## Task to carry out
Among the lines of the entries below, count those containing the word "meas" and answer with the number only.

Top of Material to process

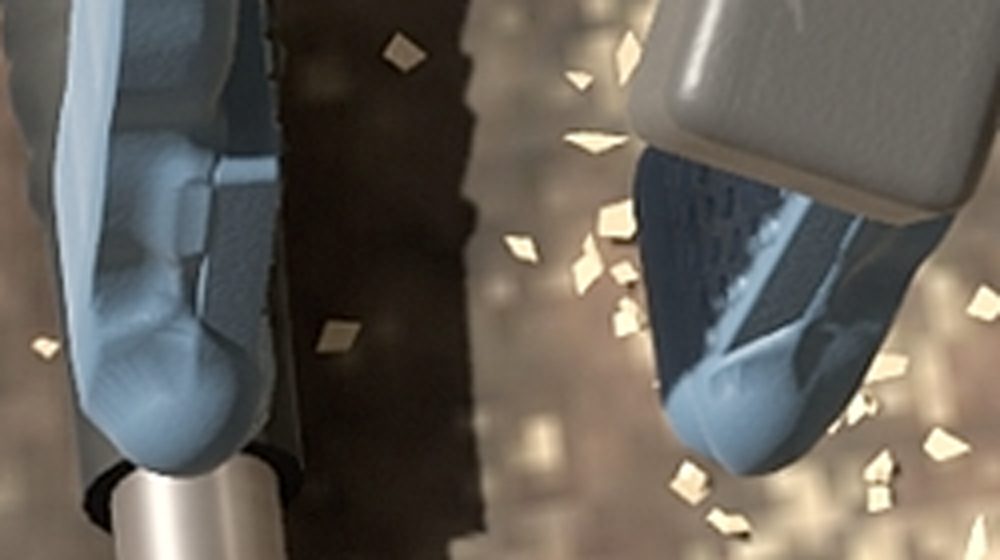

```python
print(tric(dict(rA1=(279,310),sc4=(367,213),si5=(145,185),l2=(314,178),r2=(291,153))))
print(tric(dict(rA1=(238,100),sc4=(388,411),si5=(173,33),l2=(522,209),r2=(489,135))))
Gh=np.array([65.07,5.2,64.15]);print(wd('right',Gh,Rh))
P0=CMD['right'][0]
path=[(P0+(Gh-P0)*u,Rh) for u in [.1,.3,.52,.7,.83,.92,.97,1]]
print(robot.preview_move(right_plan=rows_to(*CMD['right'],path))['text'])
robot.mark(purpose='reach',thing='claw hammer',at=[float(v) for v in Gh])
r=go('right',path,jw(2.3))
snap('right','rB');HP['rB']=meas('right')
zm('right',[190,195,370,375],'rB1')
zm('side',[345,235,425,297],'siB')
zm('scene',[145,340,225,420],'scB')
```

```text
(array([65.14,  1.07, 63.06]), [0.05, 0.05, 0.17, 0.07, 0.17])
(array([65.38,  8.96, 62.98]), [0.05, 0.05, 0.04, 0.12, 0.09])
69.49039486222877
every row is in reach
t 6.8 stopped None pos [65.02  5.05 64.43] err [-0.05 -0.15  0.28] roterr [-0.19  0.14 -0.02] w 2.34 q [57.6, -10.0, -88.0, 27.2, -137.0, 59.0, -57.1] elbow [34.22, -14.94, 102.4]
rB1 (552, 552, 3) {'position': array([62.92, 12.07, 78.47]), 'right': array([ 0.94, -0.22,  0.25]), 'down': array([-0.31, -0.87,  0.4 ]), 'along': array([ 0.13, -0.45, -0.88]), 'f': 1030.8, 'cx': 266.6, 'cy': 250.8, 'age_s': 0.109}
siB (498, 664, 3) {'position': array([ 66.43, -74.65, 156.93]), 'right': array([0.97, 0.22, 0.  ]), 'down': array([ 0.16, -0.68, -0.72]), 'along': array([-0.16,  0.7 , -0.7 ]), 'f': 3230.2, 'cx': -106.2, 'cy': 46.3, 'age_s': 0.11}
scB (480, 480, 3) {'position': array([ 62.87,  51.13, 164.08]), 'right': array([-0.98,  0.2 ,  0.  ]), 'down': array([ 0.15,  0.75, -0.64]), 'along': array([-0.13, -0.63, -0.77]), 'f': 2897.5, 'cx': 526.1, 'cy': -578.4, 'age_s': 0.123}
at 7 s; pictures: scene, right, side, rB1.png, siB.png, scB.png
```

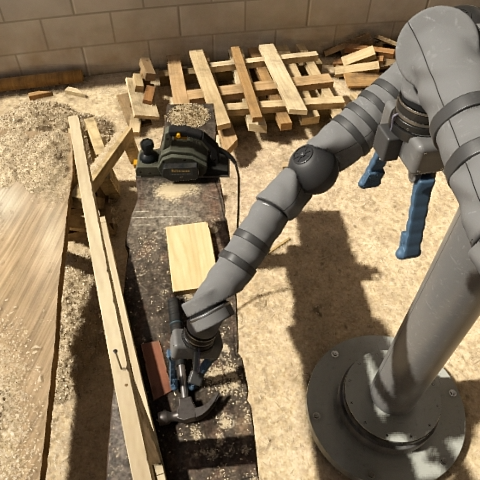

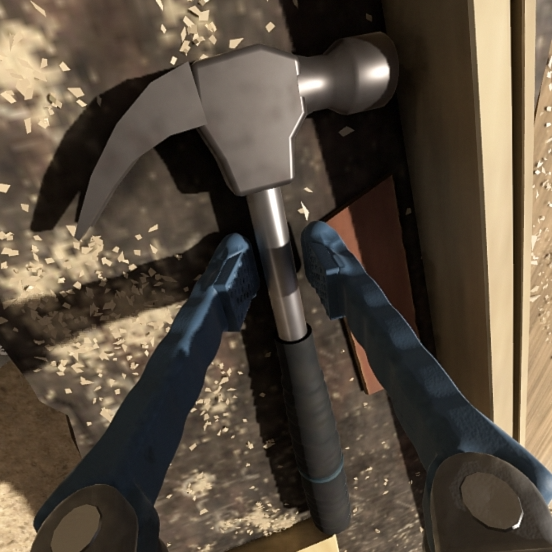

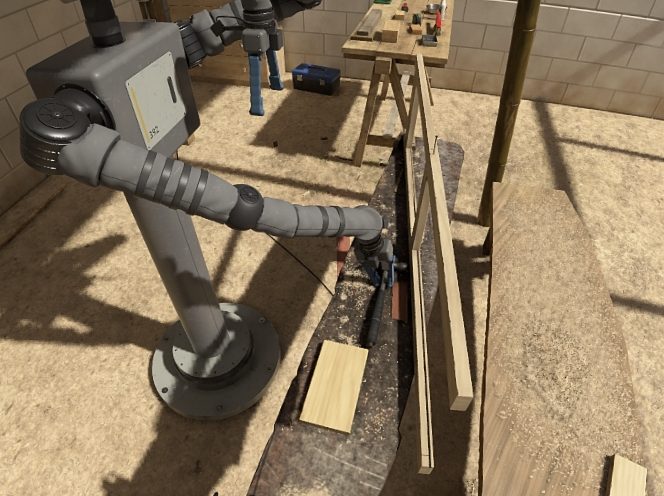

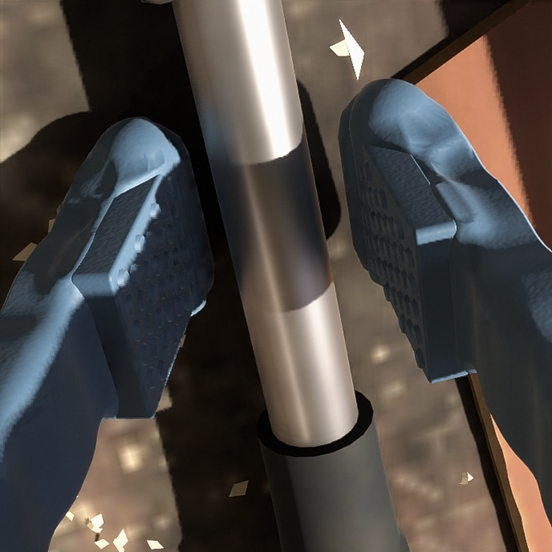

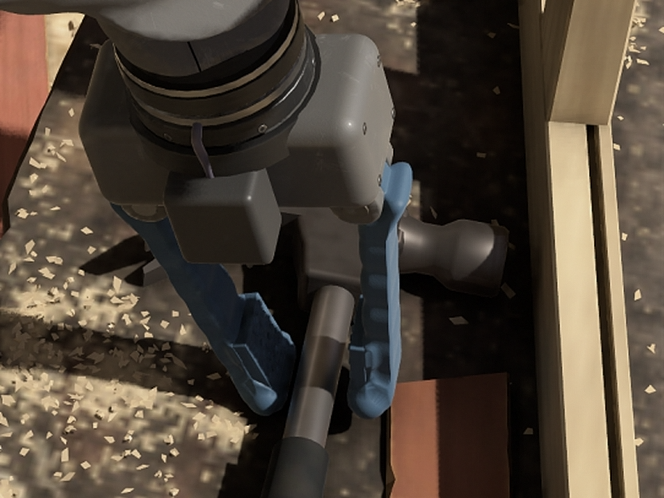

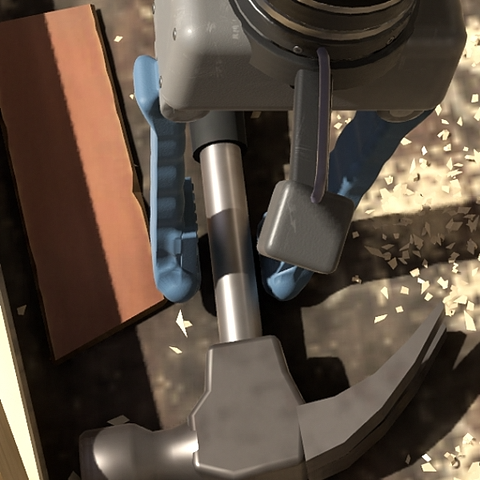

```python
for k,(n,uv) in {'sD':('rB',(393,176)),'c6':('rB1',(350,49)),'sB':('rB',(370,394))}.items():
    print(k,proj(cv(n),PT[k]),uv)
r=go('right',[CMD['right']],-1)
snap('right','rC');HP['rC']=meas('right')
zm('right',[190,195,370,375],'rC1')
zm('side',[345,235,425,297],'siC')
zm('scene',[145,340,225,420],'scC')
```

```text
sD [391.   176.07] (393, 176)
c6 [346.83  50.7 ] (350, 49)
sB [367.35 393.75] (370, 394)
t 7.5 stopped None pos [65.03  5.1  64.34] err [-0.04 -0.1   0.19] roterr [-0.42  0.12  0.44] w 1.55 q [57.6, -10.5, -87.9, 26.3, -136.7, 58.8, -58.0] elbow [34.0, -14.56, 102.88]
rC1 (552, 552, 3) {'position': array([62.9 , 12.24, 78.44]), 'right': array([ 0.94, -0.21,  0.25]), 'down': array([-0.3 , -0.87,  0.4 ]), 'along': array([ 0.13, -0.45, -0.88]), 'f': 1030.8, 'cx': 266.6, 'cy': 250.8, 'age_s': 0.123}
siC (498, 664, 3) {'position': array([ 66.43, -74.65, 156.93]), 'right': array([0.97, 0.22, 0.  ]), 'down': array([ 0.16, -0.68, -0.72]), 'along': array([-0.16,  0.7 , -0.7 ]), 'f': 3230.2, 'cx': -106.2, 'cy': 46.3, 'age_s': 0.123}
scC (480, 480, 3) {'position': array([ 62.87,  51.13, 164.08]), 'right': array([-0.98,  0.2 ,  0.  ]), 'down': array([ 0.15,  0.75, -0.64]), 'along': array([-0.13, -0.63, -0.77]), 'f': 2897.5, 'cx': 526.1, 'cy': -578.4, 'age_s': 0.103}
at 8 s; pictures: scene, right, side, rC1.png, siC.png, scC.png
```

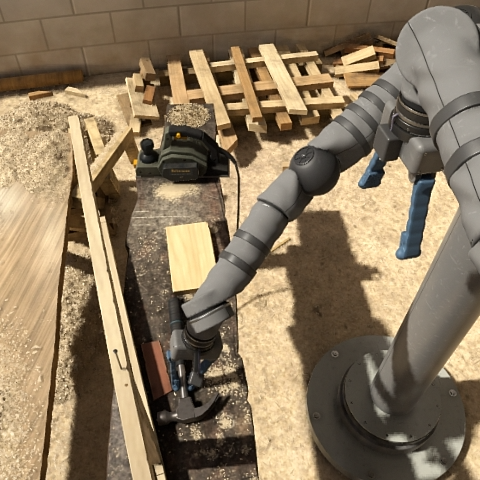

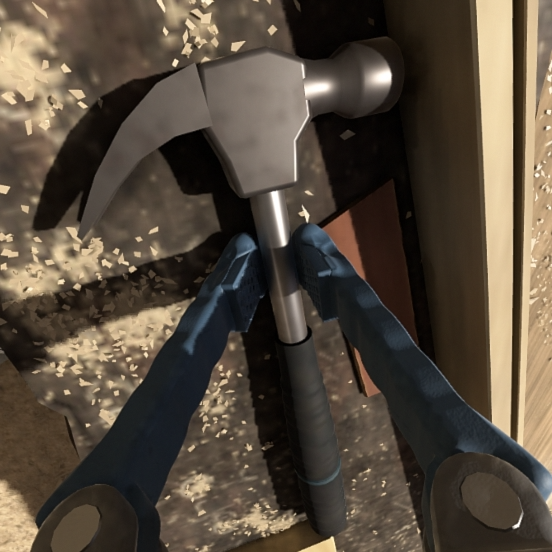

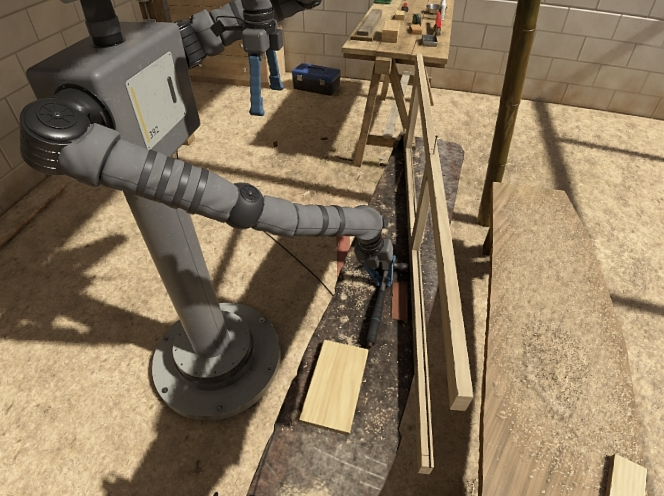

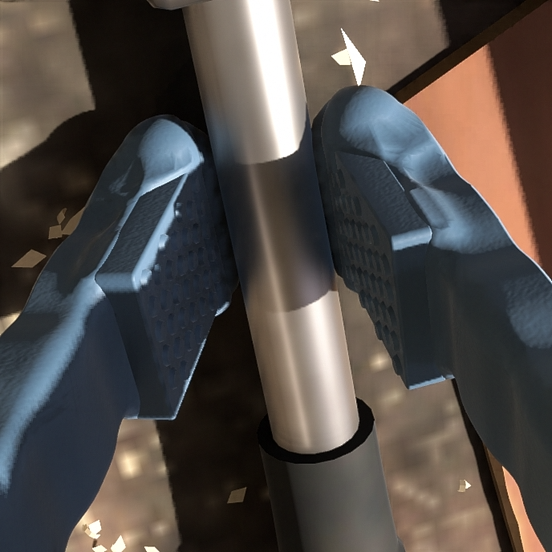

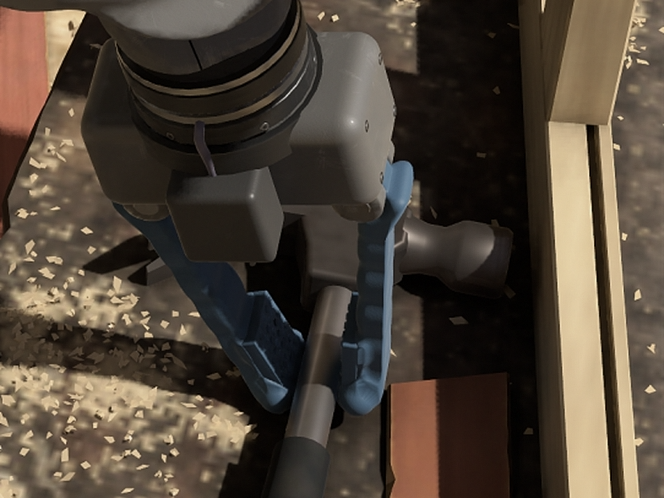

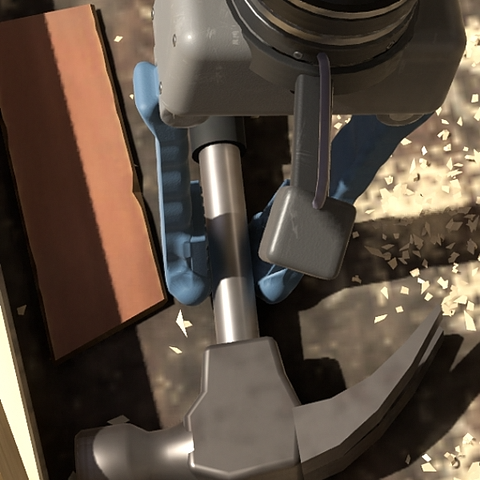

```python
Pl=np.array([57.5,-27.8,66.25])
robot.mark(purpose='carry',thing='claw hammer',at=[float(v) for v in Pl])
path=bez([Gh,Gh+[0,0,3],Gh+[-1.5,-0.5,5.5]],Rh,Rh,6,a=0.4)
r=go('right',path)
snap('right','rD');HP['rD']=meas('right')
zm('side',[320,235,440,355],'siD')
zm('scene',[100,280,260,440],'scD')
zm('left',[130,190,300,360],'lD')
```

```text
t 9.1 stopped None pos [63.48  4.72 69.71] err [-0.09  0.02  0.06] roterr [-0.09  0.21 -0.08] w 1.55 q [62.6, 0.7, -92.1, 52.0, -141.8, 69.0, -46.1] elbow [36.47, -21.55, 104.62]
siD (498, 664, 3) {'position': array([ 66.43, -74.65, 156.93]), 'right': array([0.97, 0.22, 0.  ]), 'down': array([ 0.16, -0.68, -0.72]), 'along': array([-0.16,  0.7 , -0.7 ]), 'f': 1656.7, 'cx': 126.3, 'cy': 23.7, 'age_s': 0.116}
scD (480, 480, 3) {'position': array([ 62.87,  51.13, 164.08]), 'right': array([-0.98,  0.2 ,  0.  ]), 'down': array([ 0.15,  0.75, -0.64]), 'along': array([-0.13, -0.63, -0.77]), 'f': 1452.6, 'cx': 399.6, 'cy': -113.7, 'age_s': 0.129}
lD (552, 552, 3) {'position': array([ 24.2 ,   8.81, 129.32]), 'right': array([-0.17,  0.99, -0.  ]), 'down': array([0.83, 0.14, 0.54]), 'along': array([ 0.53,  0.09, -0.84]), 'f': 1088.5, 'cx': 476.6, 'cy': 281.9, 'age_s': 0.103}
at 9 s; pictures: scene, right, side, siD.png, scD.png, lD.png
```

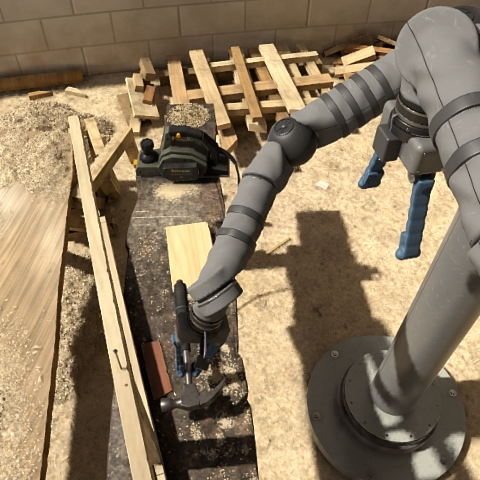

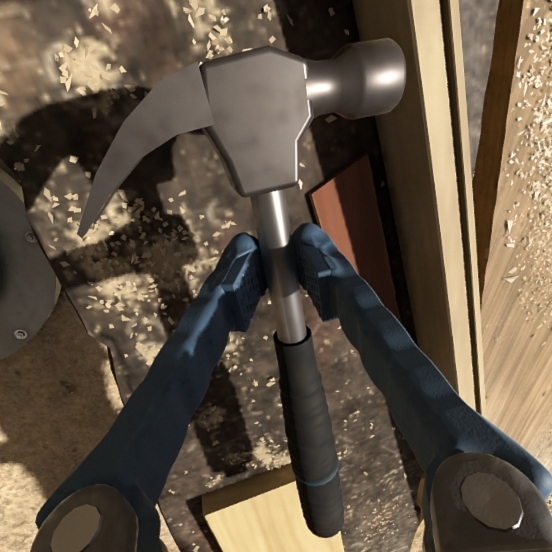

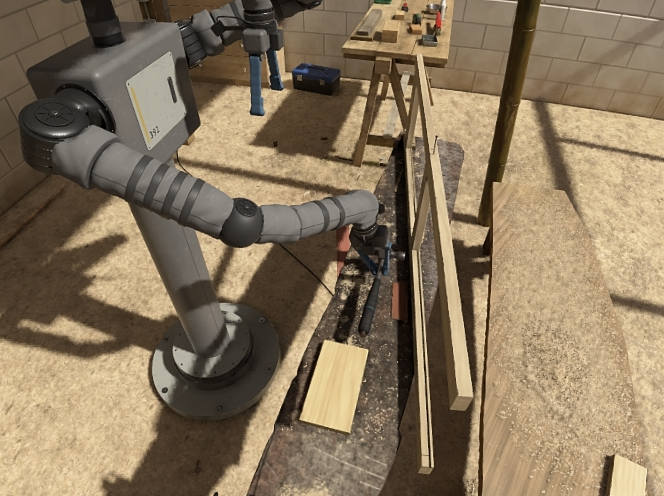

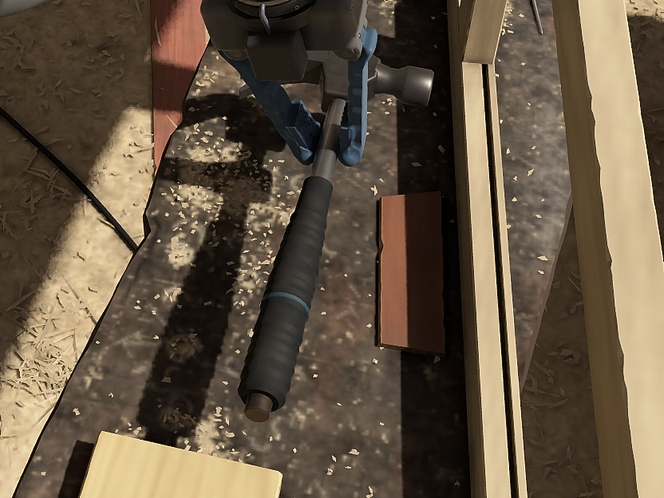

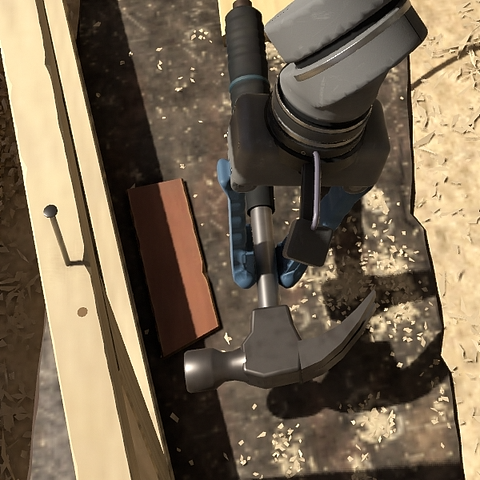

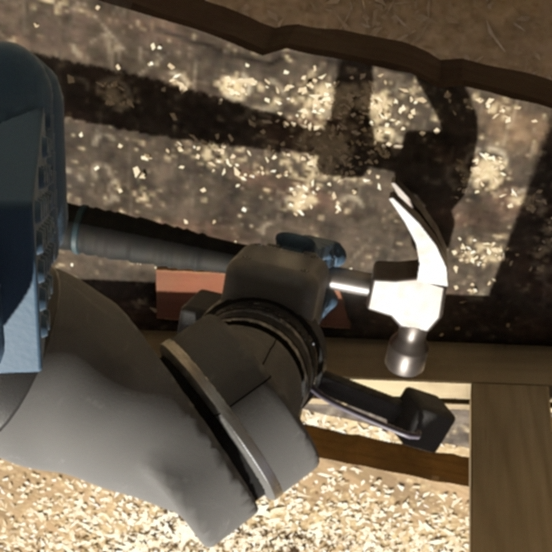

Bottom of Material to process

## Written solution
3